石田:日本人らしいスケーティングの速さを生かした、選手がスピーディーに流動的に動いて良い展開を作ることを目指していると思っています。僕自身もそこにフィットしていかなければいけないと思っていますし、そういうプレーが代表でも出来たら良いと思っています。

――HCメラーノでもスカルディ監督とはいろいろ話をした?

石田:そこは特にないですね。監督の求める理論というか求めるプレーを選手としては遂行しないといけないですので、そこにいかにフィットするかに注力していました。
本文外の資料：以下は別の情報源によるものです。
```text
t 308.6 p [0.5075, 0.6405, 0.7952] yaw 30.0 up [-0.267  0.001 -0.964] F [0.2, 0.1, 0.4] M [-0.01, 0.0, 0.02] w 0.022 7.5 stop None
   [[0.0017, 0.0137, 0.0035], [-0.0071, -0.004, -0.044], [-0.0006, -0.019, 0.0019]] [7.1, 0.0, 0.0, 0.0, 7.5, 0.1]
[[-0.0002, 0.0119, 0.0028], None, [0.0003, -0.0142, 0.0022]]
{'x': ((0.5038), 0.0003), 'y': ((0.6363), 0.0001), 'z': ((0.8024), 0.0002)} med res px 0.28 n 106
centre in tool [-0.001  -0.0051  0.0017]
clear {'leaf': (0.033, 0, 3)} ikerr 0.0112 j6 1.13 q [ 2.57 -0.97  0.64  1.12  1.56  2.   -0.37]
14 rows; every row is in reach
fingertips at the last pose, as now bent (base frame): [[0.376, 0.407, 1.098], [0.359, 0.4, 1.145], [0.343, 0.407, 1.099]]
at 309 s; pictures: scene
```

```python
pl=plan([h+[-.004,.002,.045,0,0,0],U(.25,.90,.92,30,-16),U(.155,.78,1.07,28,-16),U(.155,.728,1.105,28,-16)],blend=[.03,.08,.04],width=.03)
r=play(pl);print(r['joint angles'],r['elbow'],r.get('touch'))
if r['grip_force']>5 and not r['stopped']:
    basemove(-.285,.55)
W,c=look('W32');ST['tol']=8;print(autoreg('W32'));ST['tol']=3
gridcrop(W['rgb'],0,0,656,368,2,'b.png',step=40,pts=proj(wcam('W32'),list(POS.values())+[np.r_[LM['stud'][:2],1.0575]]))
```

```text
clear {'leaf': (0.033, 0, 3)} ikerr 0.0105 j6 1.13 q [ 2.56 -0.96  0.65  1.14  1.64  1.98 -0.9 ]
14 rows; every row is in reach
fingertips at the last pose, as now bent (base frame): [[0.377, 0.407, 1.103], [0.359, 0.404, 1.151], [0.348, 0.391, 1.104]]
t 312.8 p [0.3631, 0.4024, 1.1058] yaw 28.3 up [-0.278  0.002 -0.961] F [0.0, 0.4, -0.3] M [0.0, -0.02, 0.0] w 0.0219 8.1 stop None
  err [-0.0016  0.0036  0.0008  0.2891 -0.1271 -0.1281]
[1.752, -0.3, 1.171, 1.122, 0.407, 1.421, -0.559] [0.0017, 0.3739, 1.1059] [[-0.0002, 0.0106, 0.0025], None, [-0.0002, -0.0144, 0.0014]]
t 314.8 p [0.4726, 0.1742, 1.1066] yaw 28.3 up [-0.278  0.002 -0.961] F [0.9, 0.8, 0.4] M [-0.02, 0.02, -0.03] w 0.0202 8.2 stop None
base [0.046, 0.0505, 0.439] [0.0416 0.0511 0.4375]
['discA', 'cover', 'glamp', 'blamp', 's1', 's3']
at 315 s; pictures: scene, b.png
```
監督が持つ戦術に対してどれだけ選手側が理解して合わせていくか、ということがプロとしてはいちばん重要なことだと僕は思っています。

――なるほど。代表としては次の最大の目標である世界選手権トップディビジョン昇格に向けて何が必要だと考えていますか?

石田:まずは自分のクラブチームで活躍することですね。それにプラスして今思っているのは、日本代表はなかなか頻繁に集まれないので、昨夏のミラノ五輪最終予選での敗戦を日本代表の選手もスタッフも全員が受け止めて、この先はどう自分たちで戦っていくべきかを見つけるのが鍵だと思っています。やはりそこだ、と思います。

――ミラノ五輪最終予選ではデンマークを追い詰めあと一歩のところまで行きました

石田:でも僕自身は全然勝てる試合だった、と思っています。それはデンマーク戦もそうだし、イギリス戦もそうだった。そういう意味では今度のディビジョンI-Aは本当に楽しみにしています。

――日本代表での活躍、ECHLでの活躍、それを日本のファンに見せるというのが選手としての本義だと思いますが、それ以外に石田選手自身としてアイスホッケー界をどう盛り上げていきたい?

石田:やはりジュニアを招いてのホッケーキャンプも大事ですし、あとは平野裕志朗さんがやっているようなイベントだったり。僕自身でできることとしてジュニアの子供たちがプロの本気の試合をもっともっと見てもらえる機会を増やせると良いのかなと思っています。やはりジュニアの子たちにはトップレベルの試合を見て欲しいですね。

――今夏にはジュニアを育てるホッケーキャンプにも積極的でした。それもそういった思いからですか?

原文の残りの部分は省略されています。